D.T.: I’d like a tool that finds me images that were extracted from videos and shows me if a picture originated in a video. This was the case with the Hugo Chavez fake photo, when an image supposedly showing him under surgery in Cuba was taken from a video of somebody else in Mexico (see also El País’ explanation of how the error happened, ed.). Many fakes come from a re-use of photos or video (including movies) that were published before and in a different context, and then pretending to be something new. These are crossmedia fakes, difficult to detect because there is not necessarily an alteration of the digital file. If all digital content would have a unique signature and more metadata, it would be great but that’s not the case.
The problem is that many hoaxes come from a re-use of previously created videos or images. That is why it would be helpful to have a tool that searches and finds images by similarity that have been taken from somewhere else. These kinds of tools already exist in some big networks but are mainly used so far for rights management, to avoid uploading protected content.
For this to work one needs a huge database with a large index. We did a benchmark test in the GLOCAL European project, comparing results of Google’s image analysis with that of TinEye.

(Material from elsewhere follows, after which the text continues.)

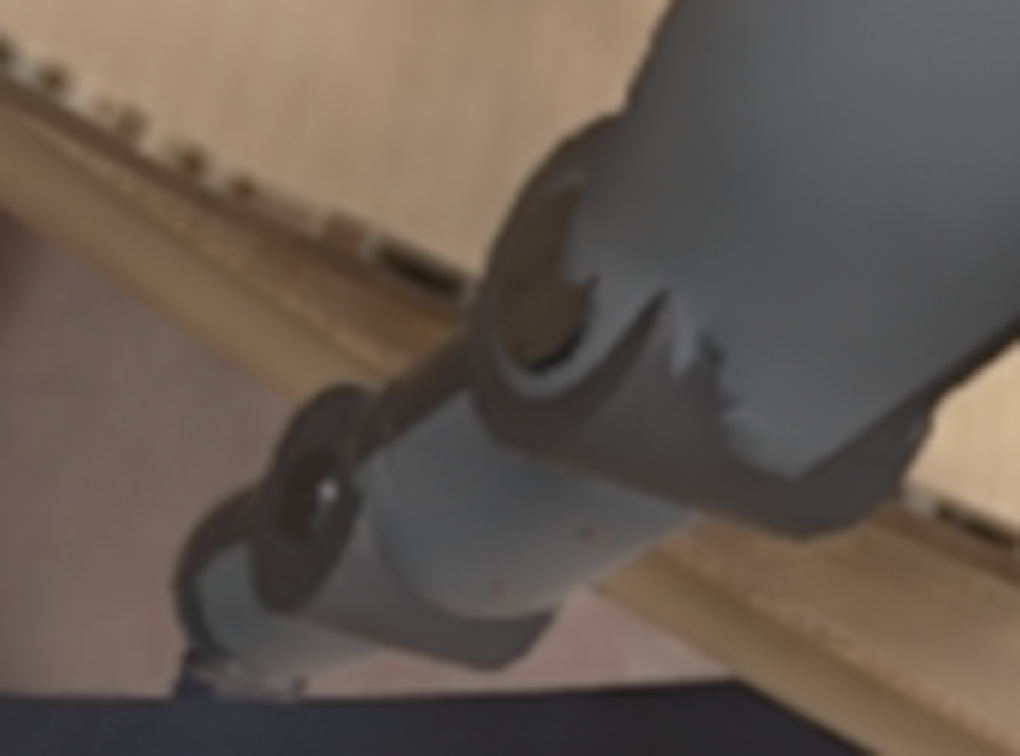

While Google got it right 49 times out of 50, TinEye only succeeded 10 times out of 50. It shows that mainly Google, for pictures, has a big enough index to provide accurate enough results.
I think having a tool that does fact-checks over time by analysing what someone has said on a particular issue over time, discovering inconsistencies, would be interesting, too. That’s what I’d like to use.

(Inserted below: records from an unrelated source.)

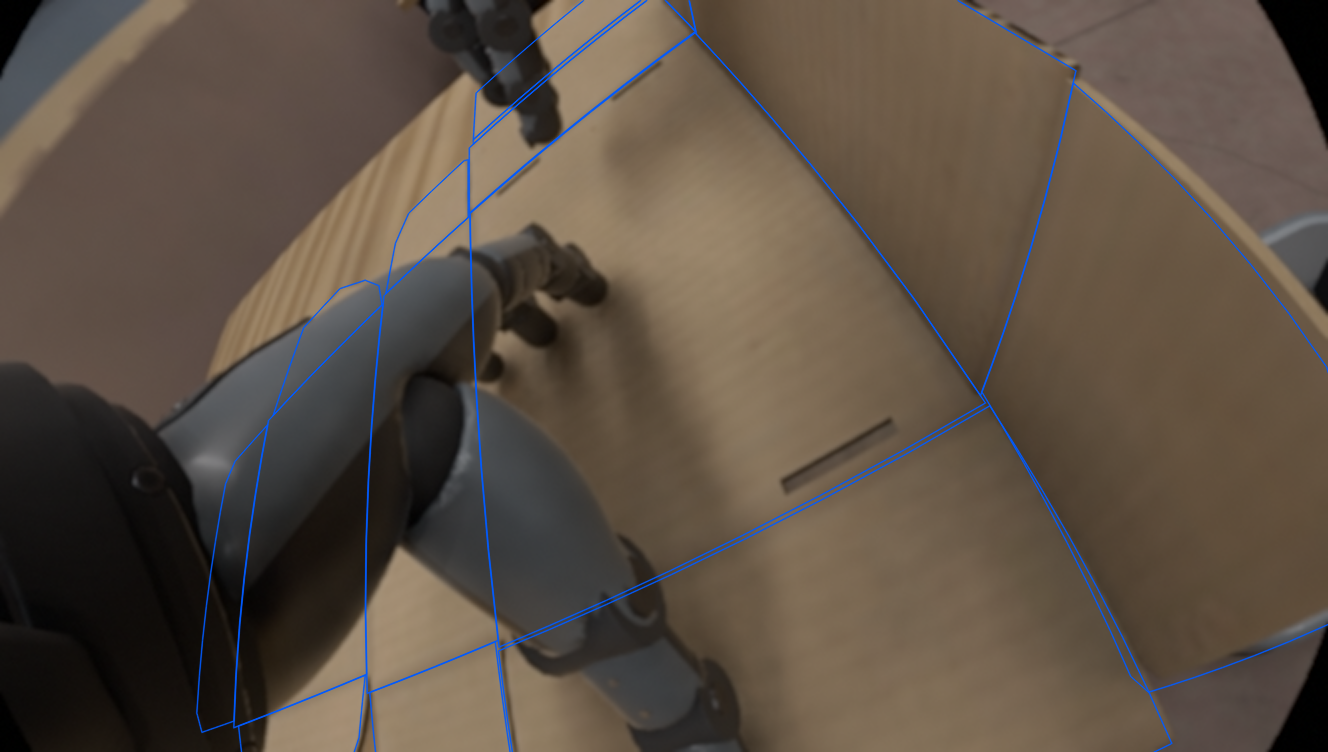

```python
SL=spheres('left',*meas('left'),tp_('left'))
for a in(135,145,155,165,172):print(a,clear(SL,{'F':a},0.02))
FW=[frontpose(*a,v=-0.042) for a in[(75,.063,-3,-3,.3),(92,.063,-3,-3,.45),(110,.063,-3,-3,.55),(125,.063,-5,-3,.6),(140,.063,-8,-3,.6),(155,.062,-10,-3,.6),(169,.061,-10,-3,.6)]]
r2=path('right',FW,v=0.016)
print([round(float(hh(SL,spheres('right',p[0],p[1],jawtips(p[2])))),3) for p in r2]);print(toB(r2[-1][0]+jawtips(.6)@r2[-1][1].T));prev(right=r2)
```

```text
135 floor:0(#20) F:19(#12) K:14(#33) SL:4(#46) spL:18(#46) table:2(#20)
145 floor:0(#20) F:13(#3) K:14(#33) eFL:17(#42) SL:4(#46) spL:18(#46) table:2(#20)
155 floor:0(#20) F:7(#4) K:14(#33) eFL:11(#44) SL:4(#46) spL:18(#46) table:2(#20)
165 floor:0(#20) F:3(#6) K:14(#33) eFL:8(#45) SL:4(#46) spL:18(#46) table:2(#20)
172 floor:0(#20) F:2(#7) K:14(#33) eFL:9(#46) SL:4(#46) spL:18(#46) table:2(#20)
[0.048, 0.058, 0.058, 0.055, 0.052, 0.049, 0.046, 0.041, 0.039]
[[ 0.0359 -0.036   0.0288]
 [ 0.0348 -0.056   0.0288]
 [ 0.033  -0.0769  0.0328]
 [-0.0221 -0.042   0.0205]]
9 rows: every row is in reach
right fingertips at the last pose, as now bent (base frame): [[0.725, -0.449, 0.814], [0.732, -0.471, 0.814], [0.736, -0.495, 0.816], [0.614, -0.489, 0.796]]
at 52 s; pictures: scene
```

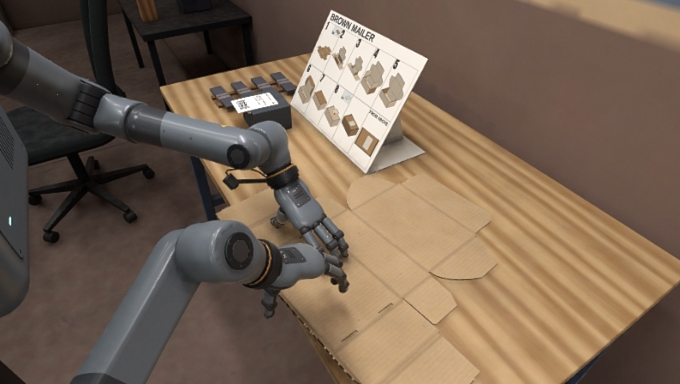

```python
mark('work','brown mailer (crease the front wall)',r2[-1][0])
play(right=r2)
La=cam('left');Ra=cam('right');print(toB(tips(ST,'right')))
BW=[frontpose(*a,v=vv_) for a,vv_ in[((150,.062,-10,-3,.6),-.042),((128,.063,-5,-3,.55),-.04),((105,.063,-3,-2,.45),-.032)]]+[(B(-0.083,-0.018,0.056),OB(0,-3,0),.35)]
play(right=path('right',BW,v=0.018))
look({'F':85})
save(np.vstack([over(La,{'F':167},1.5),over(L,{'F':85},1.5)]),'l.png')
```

J.S.: What do you regard as problems or challenges that require attention in this context?
D.T.: A problem with open communities such as Twitter is that they have become just too big. There is too much information in there. That is why filtering according to specific needs and requirements is so important. The danger is to miss what is important to you, as it is difficult or almost impossible to find everything that is of value and importance with the current APIs limitations and the price barrier to get access to Twitter’s firehose. That is why tools are required to provide this monitoring and filtering for the user.
J.S.: Anything else when it comes to verifying Social Media content or dealing with it from a news provider’s perspective?

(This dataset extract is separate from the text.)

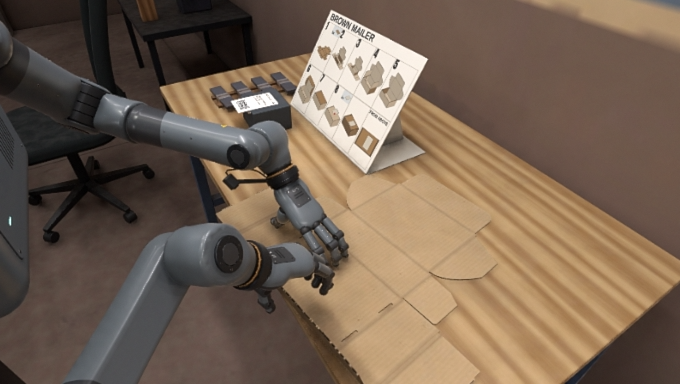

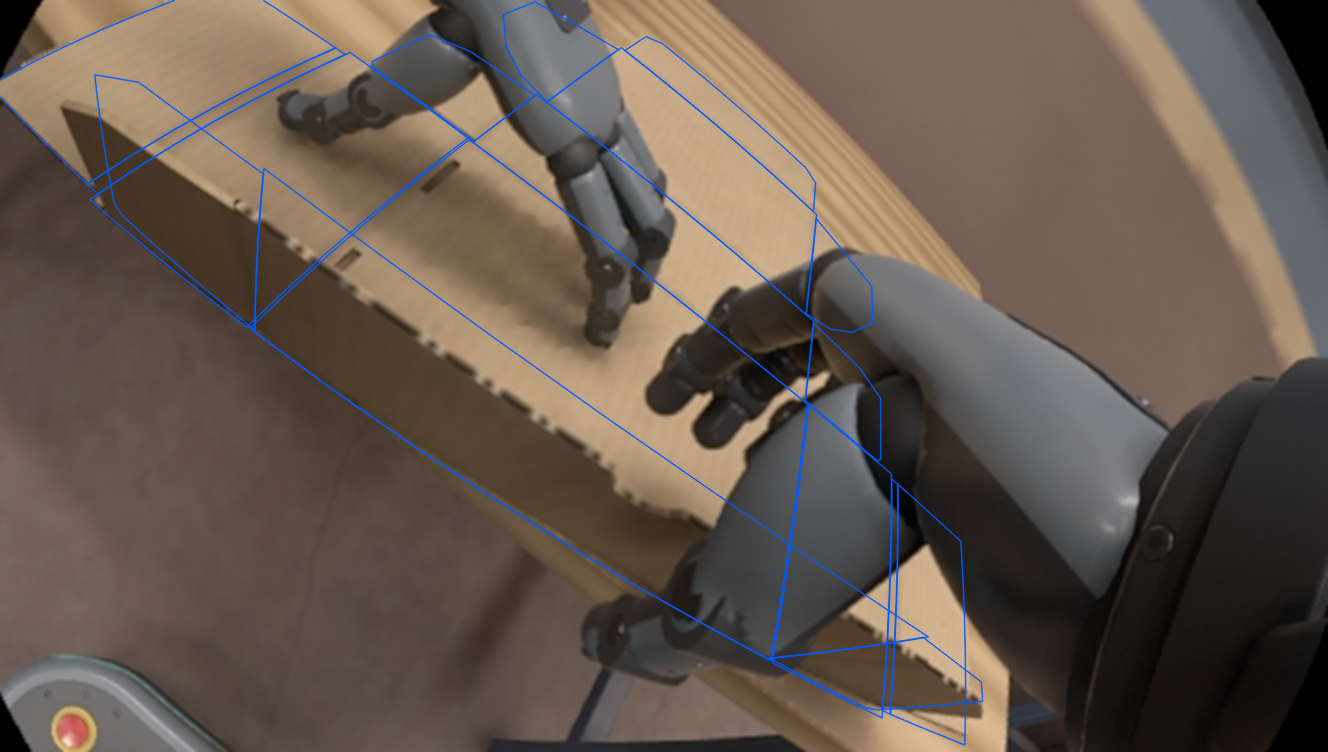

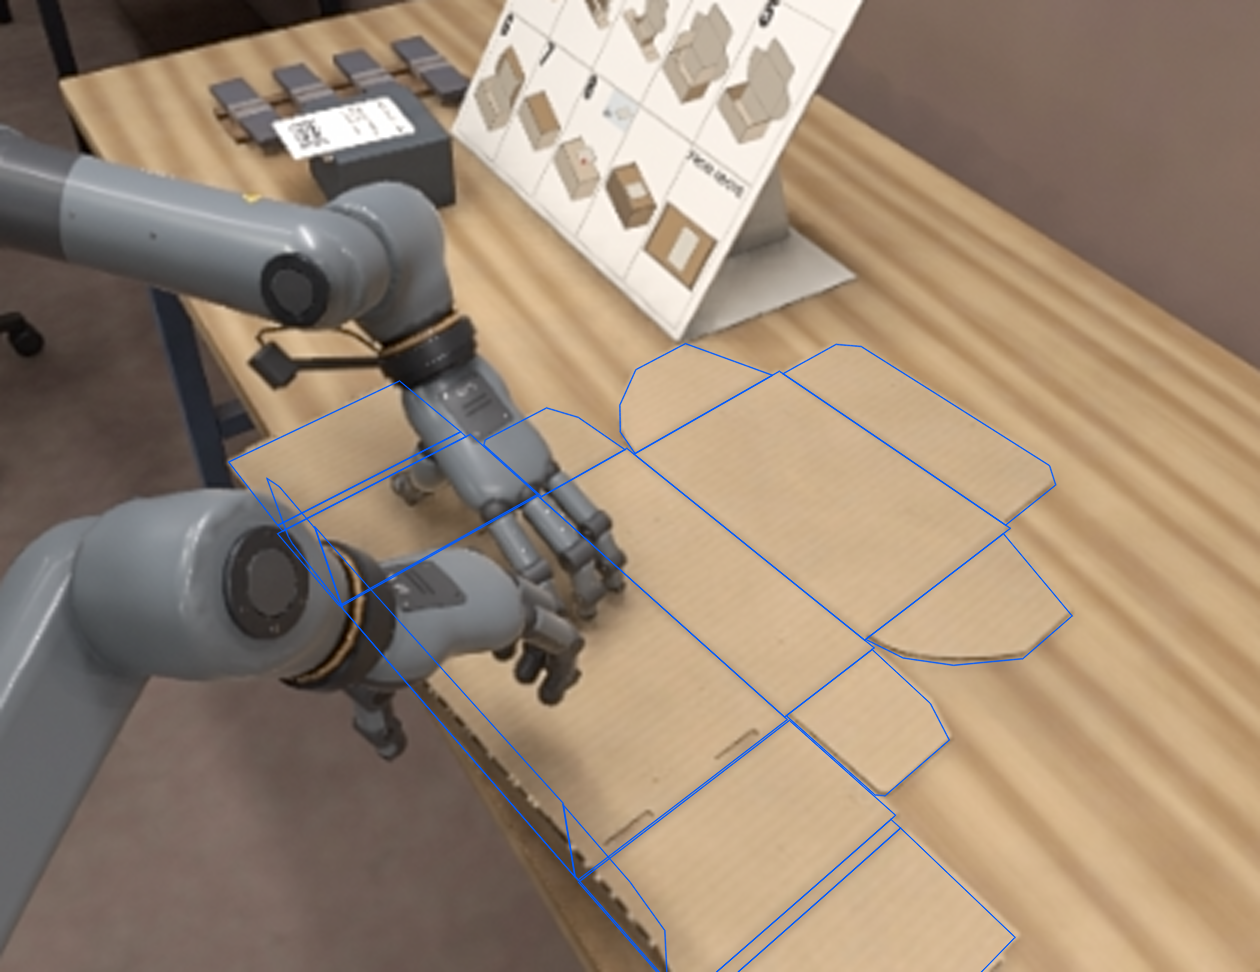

D.T.: Some studies have shown that, so far, most of the content on Social Networks such as Twitter that is newsworthy comes from established, reputable sources, for example media organisations. User-generated content is of particular importance in breaking news. In such cases time is often critical. So verifying content from Social Networks is of particular importance when there’s urgency to confirm or deny an alert. In other cases, journalists can apply traditional journalistic techniques. Of course, having tools that aid in the process of verification would be useful, but they are not as vital as in breaking news.
J.S.: What about the dealings of other organizations involved in verification or dealing with it? Or tools and services we have not yet talked about?
D.T.: Storyful is doing interesting things, to curate social news content. Truthteller of the Washington Post is also interesting. It checks what people, especially politicians, have said over time and whether there have been changes in opinions or viewpoints. Trooclick is another attempt to check facts and provide a confidence score.
JS: Thank you very much for this interview.